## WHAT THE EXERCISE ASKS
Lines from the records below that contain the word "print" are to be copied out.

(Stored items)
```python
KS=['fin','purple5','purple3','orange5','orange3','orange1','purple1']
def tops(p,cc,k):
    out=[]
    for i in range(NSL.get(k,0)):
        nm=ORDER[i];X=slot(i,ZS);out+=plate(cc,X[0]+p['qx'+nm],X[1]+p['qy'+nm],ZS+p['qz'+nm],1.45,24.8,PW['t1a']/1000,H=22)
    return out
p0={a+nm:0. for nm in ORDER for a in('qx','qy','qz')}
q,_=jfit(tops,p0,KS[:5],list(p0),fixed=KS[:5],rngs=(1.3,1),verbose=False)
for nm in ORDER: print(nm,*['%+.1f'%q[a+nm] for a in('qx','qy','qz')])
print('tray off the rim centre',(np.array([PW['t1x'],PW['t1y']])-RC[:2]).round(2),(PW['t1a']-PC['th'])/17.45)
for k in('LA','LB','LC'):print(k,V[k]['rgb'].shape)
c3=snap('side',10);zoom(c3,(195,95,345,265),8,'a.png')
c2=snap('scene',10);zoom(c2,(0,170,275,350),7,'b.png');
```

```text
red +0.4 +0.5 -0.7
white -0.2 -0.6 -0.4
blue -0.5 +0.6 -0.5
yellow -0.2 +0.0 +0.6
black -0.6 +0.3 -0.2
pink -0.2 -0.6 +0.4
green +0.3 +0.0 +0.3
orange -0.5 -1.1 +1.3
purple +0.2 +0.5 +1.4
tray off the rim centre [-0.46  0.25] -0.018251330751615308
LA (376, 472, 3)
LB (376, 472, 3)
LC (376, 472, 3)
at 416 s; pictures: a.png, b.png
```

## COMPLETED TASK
for nm in ORDER: print(nm,*['%+.1f'%q[a+nm] for a in('qx','qy','qz')])
print('tray off the rim centre',(np.array([PW['t1x'],PW['t1y']])-RC[:2]).round(2),(PW['t1a']-PC['th'])/17.45)
for k in('LA','LB','LC'):print(k,V[k]['rgb'].shape)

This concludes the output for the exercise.